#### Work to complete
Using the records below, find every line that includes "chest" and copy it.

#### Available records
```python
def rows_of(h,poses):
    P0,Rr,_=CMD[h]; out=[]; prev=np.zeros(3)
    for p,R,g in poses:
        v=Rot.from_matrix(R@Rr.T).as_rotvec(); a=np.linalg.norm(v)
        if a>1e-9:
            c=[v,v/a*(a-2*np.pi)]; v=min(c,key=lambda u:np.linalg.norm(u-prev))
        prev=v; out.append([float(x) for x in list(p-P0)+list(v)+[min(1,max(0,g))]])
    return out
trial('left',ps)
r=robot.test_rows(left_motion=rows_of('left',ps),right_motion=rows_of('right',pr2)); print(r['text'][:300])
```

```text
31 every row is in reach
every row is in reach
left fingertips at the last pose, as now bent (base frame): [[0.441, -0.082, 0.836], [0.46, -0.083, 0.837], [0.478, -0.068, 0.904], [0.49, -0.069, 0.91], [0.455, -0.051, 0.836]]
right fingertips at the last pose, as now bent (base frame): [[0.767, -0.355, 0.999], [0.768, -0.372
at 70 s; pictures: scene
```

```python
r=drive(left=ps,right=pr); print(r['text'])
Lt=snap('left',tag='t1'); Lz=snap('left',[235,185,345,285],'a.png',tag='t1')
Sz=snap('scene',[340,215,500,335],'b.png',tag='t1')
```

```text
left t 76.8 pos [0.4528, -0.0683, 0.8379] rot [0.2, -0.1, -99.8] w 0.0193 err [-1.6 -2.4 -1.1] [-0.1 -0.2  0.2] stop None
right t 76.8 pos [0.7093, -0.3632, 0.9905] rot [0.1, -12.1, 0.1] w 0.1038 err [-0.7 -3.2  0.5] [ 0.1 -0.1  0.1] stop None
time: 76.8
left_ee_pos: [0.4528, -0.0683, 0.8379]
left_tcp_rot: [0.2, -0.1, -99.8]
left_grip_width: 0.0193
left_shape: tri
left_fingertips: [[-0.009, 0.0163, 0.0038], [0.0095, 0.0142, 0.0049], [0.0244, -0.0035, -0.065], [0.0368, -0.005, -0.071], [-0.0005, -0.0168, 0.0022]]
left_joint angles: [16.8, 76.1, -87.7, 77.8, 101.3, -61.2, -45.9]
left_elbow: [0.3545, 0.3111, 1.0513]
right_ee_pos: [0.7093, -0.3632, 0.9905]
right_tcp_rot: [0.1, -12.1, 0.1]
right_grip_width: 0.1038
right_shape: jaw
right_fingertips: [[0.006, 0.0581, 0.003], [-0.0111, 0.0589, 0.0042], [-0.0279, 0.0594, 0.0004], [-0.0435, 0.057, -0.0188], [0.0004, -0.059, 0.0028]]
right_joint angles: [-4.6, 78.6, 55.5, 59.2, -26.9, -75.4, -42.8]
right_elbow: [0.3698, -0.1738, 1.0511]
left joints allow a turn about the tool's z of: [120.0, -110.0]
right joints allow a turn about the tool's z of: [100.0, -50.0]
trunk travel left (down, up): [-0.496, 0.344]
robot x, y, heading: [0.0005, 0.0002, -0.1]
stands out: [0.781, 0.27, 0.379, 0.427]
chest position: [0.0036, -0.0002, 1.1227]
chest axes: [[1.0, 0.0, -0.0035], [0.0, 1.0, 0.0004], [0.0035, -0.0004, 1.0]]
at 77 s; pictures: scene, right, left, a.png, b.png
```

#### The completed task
chest position: [0.0036, -0.0002, 1.1227]
chest axes: [[1.0, 0.0, -0.0035], [0.0, 1.0, 0.0004], [0.0035, -0.0004, 1.0]]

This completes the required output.